Hace un mes despedí a mi cenicero. Fue un adiós sin explicaciones ni finiquito. Me miró con rencor desde su ojo de cristal. Como restregándome los servicios prestados durante tanto tiempo.
El mechero sigue en plantilla. Aunque ya no es lo que era. Ahora trabaja en jornada reducida. Se enciende media docena de veces por la mañana. Seis como mucho por la tarde. Y siempre fuera del calor de la redacción. Busca donde prenderse en algún rincón próximo a la puerta principal. Sale un instante y vuelve a las profundidades del bolsillo. Hasta luego. Algunas veces hasta mañana. Se sabe clandestino. Arrinconado.
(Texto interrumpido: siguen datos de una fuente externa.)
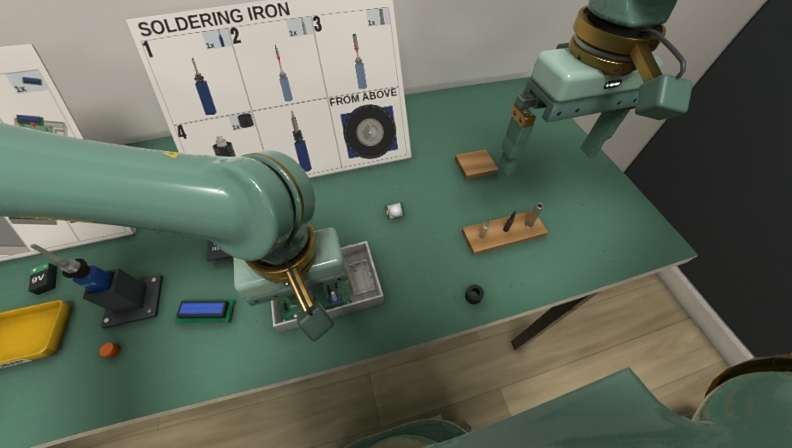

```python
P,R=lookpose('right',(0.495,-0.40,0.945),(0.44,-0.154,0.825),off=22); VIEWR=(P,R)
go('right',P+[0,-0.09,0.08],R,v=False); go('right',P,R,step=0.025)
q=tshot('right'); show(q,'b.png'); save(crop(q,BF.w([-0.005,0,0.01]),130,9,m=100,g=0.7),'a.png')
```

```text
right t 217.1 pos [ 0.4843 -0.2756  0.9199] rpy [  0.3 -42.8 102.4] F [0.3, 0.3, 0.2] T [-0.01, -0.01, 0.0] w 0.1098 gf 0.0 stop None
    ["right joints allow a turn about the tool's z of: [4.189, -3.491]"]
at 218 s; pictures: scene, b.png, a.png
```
Menos casi que una cerilla de palo.
Los cigarrillos tampoco se han mudado. Todos los días desfila alguno de la cajetilla. Eso sí, sin las prisas con que lo hacían antes. Lo único que han notado es que ya no yacen juntos. Cuando se consumen acaban en una alcantarilla. O en el suelo. Humeantes. Pisoteados. Engrosando el cementerio anónimo de colillas que brota de baldosa en baldosa.
La única que de un mes a esta parte hace horas extra es la ansiedad. Ahora aparece sin que le inviten. Siempre encuentra su oportunidad. Cuando un titular se atasca. Cuando la hora de cierre aprieta. Cuando pasan los minutos y el cursor sigue parpadeando esperando completar la frase. Como ésta que termina aquí. Como la última que escribo antes de acabar mi jornada. Antes de salir a la calle y sí: fumar un pitillo.